The Alfax (アルファックス) is a Japanese camera taking 4×5cm exposures on 127 film.[1] It was advertised in 1942, and it is normally attributed to Kimura Kōgaku.[2]

Description Edit

The Alfax has a die-cast body and a metal telescopic tube supporting the lens and shutter assembly. There is an eye-level finder contained in a chrome finished top housing and a waist-level finder partly contained in the body. The top housing is recessed between the two finders, forming an accessory shoe. The front of the body supports a rectangular metal plate attached by four screws and the waist-level finder window.

There is a big knob on each side of the top housing, meant to look like the advance and rewind knob of 35mm cameras.
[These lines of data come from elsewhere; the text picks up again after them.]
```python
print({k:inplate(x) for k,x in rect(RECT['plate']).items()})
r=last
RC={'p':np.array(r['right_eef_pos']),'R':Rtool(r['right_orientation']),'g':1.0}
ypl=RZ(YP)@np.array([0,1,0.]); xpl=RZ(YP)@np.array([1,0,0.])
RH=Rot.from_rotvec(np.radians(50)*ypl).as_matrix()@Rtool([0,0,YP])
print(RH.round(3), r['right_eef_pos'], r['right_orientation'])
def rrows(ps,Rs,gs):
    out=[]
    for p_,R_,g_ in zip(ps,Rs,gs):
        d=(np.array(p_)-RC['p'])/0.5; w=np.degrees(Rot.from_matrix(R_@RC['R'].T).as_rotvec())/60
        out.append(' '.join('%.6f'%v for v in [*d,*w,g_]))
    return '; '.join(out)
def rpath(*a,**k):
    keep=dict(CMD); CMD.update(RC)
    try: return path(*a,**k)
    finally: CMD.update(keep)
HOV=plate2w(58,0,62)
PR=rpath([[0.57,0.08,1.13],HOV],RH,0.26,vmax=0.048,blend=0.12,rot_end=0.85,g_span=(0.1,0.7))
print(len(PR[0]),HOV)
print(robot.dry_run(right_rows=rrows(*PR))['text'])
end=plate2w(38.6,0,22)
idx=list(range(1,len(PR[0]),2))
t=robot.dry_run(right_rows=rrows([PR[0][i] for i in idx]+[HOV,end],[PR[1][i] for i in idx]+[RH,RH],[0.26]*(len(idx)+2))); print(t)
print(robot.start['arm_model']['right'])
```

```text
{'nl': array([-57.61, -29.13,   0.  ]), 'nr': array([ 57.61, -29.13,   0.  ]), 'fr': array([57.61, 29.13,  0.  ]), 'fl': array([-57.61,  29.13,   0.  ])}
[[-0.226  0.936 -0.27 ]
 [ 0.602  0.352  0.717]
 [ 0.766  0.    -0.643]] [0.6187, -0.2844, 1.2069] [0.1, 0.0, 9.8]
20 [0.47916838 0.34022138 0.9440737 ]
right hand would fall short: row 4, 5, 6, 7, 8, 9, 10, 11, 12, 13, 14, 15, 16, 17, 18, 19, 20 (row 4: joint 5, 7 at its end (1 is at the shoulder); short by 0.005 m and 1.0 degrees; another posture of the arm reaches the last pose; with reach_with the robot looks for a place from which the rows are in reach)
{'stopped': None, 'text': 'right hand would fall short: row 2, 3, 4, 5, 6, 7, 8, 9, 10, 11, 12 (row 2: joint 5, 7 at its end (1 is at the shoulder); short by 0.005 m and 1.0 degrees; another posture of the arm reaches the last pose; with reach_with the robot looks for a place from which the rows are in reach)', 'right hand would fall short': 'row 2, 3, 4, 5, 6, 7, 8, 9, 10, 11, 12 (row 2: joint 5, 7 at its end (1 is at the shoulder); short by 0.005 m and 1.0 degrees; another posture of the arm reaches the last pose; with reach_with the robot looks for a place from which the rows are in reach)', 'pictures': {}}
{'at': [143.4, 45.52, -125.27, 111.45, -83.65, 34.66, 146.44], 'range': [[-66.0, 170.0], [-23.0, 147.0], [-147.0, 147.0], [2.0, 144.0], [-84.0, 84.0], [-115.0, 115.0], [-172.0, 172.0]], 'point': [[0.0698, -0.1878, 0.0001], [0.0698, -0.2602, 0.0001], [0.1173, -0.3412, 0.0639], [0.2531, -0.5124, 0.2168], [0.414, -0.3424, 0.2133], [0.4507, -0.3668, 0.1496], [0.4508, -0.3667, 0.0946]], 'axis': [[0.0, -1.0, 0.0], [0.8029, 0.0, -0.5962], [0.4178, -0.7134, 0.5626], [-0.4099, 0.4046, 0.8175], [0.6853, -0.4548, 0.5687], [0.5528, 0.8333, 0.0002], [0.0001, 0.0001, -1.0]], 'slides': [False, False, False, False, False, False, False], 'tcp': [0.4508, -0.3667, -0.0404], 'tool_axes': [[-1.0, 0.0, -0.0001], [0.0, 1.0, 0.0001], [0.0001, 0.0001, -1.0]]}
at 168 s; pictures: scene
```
The right knob is a fake and the actual advance knob is at the left end. It has an arrow engraved on the top to indicate the winding direction and numbers from 1 to 10 engraved on the base to control film advance. This pretends to be an exposure counter but there is no auto-stop feature and the advance is manually controlled: you have to stop turning when the correct number is facing the T-shaped index engraved on the top housing.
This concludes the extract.